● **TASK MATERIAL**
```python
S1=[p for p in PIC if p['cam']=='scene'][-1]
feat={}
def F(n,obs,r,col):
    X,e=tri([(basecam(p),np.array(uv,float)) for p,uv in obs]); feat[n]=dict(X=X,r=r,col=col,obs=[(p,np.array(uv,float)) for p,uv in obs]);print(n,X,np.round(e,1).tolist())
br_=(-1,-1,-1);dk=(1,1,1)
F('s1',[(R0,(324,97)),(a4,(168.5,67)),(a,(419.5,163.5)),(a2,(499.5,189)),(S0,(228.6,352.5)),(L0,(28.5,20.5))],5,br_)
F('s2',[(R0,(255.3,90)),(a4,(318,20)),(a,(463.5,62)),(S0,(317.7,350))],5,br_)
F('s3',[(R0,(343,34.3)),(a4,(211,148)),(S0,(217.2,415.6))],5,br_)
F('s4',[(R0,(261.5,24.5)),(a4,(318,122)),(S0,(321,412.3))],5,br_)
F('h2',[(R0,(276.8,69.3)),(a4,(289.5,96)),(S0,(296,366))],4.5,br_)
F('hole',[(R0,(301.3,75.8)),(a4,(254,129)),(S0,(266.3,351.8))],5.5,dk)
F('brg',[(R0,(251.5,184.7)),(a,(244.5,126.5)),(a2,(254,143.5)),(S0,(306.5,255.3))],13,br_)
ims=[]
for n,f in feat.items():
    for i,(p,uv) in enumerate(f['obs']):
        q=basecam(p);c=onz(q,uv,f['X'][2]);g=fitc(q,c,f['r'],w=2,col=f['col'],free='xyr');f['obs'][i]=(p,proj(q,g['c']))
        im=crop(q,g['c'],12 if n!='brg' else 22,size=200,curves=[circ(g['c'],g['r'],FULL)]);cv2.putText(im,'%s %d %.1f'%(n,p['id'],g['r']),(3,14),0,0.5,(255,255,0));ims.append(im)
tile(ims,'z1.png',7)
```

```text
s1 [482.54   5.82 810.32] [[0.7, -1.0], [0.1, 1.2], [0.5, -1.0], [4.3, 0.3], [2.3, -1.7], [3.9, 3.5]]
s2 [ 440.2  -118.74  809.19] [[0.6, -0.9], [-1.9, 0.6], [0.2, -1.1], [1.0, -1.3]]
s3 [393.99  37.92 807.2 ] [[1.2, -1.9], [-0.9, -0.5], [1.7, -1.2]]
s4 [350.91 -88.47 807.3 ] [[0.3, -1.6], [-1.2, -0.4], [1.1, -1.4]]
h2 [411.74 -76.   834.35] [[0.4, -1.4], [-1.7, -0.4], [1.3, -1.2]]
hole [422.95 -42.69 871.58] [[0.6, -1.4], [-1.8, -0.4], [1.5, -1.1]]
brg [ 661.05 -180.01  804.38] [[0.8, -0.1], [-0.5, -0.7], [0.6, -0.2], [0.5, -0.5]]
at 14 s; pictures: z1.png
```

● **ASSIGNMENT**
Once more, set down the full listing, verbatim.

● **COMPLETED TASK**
```python
S1=[p for p in PIC if p['cam']=='scene'][-1]
feat={}
def F(n,obs,r,col):
    X,e=tri([(basecam(p),np.array(uv,float)) for p,uv in obs]); feat[n]=dict(X=X,r=r,col=col,obs=[(p,np.array(uv,float)) for p,uv in obs]);print(n,X,np.round(e,1).tolist())
br_=(-1,-1,-1);dk=(1,1,1)
F('s1',[(R0,(324,97)),(a4,(168.5,67)),(a,(419.5,163.5)),(a2,(499.5,189)),(S0,(228.6,352.5)),(L0,(28.5,20.5))],5,br_)
F('s2',[(R0,(255.3,90)),(a4,(318,20)),(a,(463.5,62)),(S0,(317.7,350))],5,br_)
F('s3',[(R0,(343,34.3)),(a4,(211,148)),(S0,(217.2,415.6))],5,br_)
F('s4',[(R0,(261.5,24.5)),(a4,(318,122)),(S0,(321,412.3))],5,br_)
F('h2',[(R0,(276.8,69.3)),(a4,(289.5,96)),(S0,(296,366))],4.5,br_)
F('hole',[(R0,(301.3,75.8)),(a4,(254,129)),(S0,(266.3,351.8))],5.5,dk)
F('brg',[(R0,(251.5,184.7)),(a,(244.5,126.5)),(a2,(254,143.5)),(S0,(306.5,255.3))],13,br_)
ims=[]
for n,f in feat.items():
    for i,(p,uv) in enumerate(f['obs']):
        q=basecam(p);c=onz(q,uv,f['X'][2]);g=fitc(q,c,f['r'],w=2,col=f['col'],free='xyr');f['obs'][i]=(p,proj(q,g['c']))
        im=crop(q,g['c'],12 if n!='brg' else 22,size=200,curves=[circ(g['c'],g['r'],FULL)]);cv2.putText(im,'%s %d %.1f'%(n,p['id'],g['r']),(3,14),0,0.5,(255,255,0));ims.append(im)
tile(ims,'z1.png',7)
```

```text
s1 [482.54   5.82 810.32] [[0.7, -1.0], [0.1, 1.2], [0.5, -1.0], [4.3, 0.3], [2.3, -1.7], [3.9, 3.5]]
s2 [ 440.2  -118.74  809.19] [[0.6, -0.9], [-1.9, 0.6], [0.2, -1.1], [1.0, -1.3]]
s3 [393.99  37.92 807.2 ] [[1.2, -1.9], [-0.9, -0.5], [1.7, -1.2]]
s4 [350.91 -88.47 807.3 ] [[0.3, -1.6], [-1.2, -0.4], [1.1, -1.4]]
h2 [411.74 -76.   834.35] [[0.4, -1.4], [-1.7, -0.4], [1.3, -1.2]]
hole [422.95 -42.69 871.58] [[0.6, -1.4], [-1.8, -0.4], [1.5, -1.1]]
brg [ 661.05 -180.01  804.38] [[0.8, -0.1], [-0.5, -0.7], [0.6, -0.2], [0.5, -0.5]]
at 14 s; pictures: z1.png
```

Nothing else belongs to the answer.